Coverage report is also available for data nodes containing aligned reads (Aligned reads, Trimmed reads, or Filtered reads). The purpose of the report is to understand how well the genomic regions of interest are covered by sequencing reads for a particular analysis.

When setting up the task (Figure 1), you first need to specify the Genome build and then a Gene/feature annotation file, which defines the genomic regions you are interested in (e.g. exome or genes within a panel). The Gene/feature annotation can be previously associated with Partek^® Flow^® via Library File Management or added on the fly.

Complete coverage report will contain percentage of bases within the specified genes / features with coverage greater than or equal to the coverage levels defined under Add minimum coverage levels. To add a level, click on the green plus . Alternatively, to remove it, click on the red cross icon.

As for the Advanced options, if Strand-specificity is turned on, only reads which match the strand of a given region will be considered for that region’s coverage statistics.

Generate target enrichment graphs will generate a graphical overview of coverage across each feature.

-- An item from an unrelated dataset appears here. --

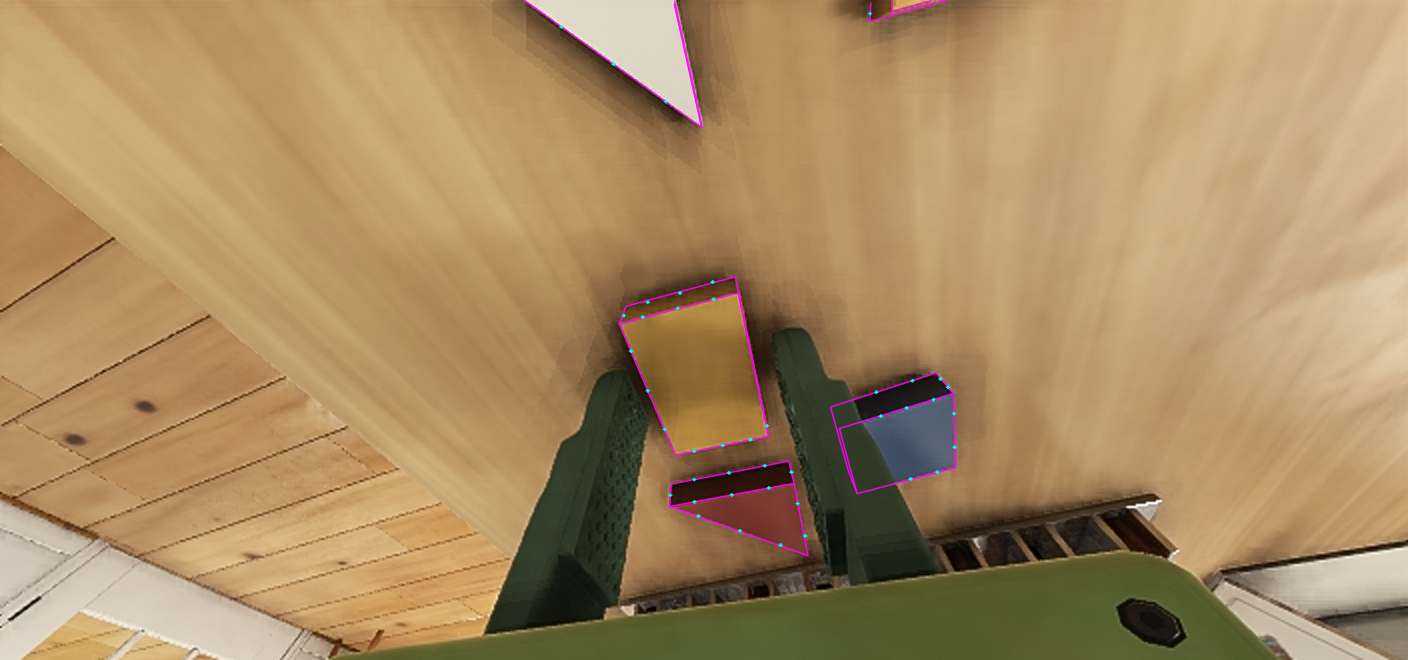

When Use multithreading is checked, the computation will utilize multiple CPUs. However, if the input or output data is on some file systems like GPFS file system, which doesn't support well on multi-thread tasks, unchecking this option will prevent task failures.

Figure 1. Setting up Coverage report. The example on the figure shows the use of a custom annotation file, CRCTargets, which defines target regions for a targeted resequencing panel

Coverage report result page contains project-level overview and starts with a summary table, with one sample per row (Figure 2). The first few columns show the percentage of bases in the genomic features which are covered at the specified level (or higher) (default: 1×, 20×, 100×). Average coverage is defined as the sum of base calls of each base in the genomic features divided by the length of the genomic features. Similarly, Average quality is defined as the sum of average quality of those bases that cover the genomic features, divided by the length of covered genomic features. The last two columns show the number of On-tarted reads (overlapping the genomic features) and Off-target reads (not overlapping the features). The Optional columns link enables import of any meta-data present in the data table (Data tab).

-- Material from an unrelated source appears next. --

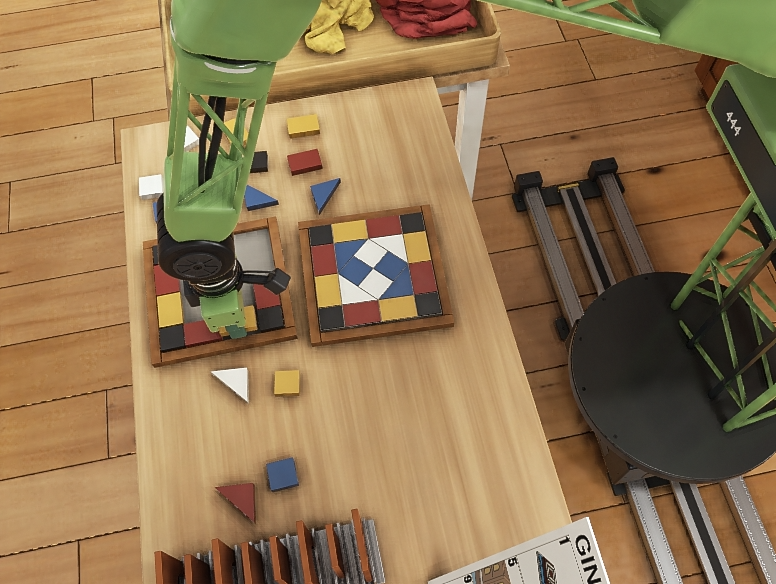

Figure 2. Coverage report table showing one sample per row and key coverage metrics on columns

Quantification of on- and off-target reads is also displayed in the column chart below the table (Figure 3), showing each sample as a separate column and fraction of on-/off-target reads on the y-axis.

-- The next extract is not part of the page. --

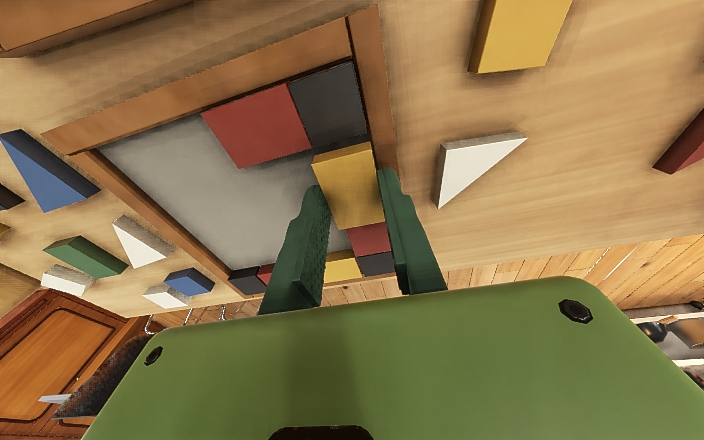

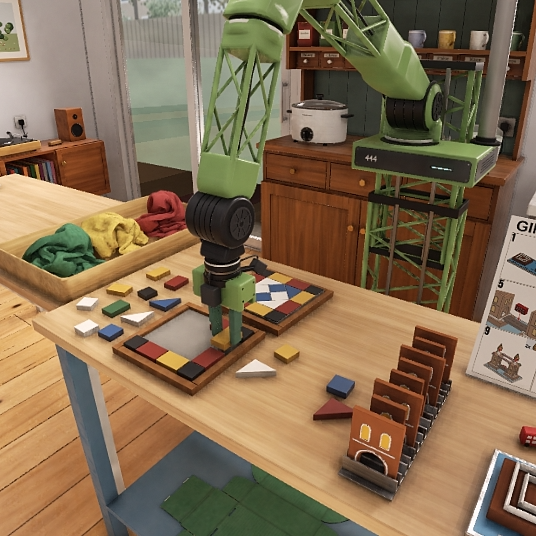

Figure 3. On-target vs. off-target chart. Each column is a sample. Fraction of reads on- or off-target is on the y-axis

Region coverage summary hyperlink opens a new page, with a table showing average coverage for each region (rows), across the samples (columns) (Figure 4).

Figure 4. Region average coverage summary (truncated). Regions are on rows, samples on columns. The icon in the right-most column opens a coverage graph for that region

 The browser icon in the right-most column () of the Region average coverage summary table opens the Coverage graph for the respective region (Figure 5). The horizontal axis is the normalized position within the genomic feature, represented as 1st to 100th percentile of the length of the feature. The vertical axis is coverage. Each line on the plot is a single sample, and the samples are listed below the plot.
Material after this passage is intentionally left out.